The Agriculture Department is shutting down the fuel and pesticides testing lab after a $3.1 million investment in 2008. The idea was to bring all pesticide, gasoline and diesel fuel testing in-house and become a testing hub for other states.

But Comer says when he took office last year, he learned there were no outside contracts and the fuel lab lost nearly $1 million a year.

"I can see where it would seem like a good idea, but there was never any business plan, never any business development," Comer said. "It was just a pie in the sky idea."

The pesticide part of the lab is filled with $400,000 in bunsen burners, equipment and chemicals. Officials say, except for testing in 2008 to make sure it all worked, none of it was ever used.

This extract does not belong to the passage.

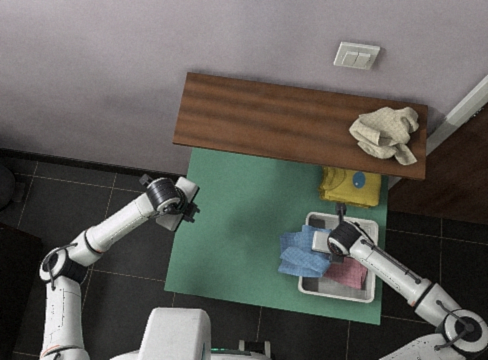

Comer says the prior administration of Richie Farmer greatly overspent on startup costs. Example: eight distillation machines, when Comer says they only needed two. Five fuel octane testing engines, when only three were ever used.

Comer hopes drivers won't notice a change as fuel tests will once again be sent out to a private lab, saving about $500,000 a year.  He also hopes the bio-fuels department at UK will purchase the old equipment.

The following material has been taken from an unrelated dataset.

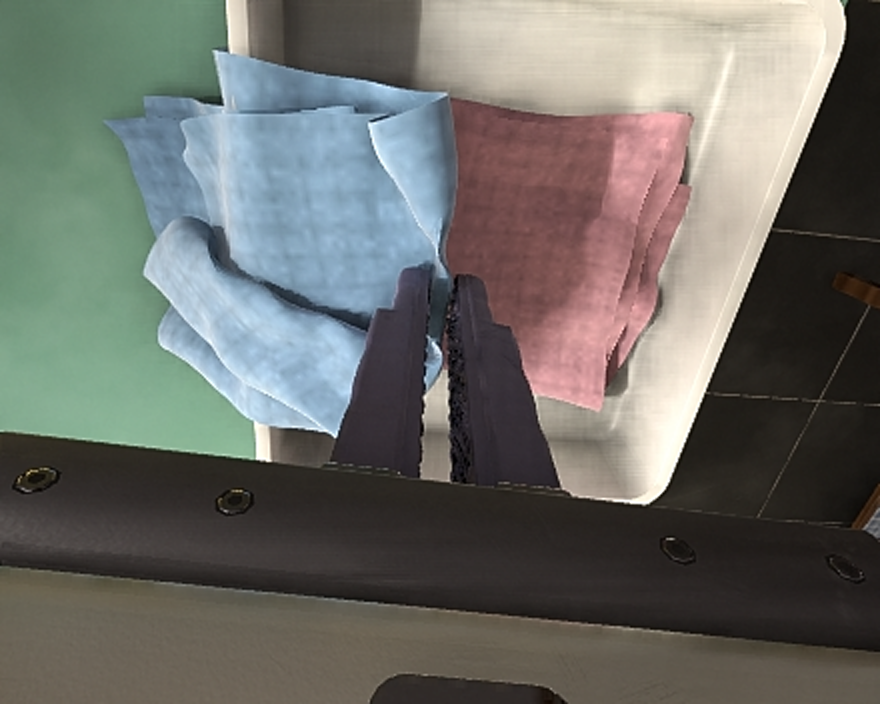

WDRB's Gilbert Corsey asked. "Why not put into place a business model that would keep the taxpayers' money from going down the toilet?"

"That's a great question, and why we had a task force come in and others in the business community look at it," said Comer. "No one could put together a business model that worked out."

Commissioner Comer calls this shutdown another part of the cleanup from the Richie Farmer administration.

He also announced Wednesday the departure of Bruce Harper, who spent 7 years as the director of outreach in the Agriculture department. Officials say Harper is named in three of the ethics violations under the Farmer administration. Comer appointed Larry Cox to replace him as Deputy AG-Commissioner. Cox served as the state director for U-S Senator Mitch McConnell for 30 years.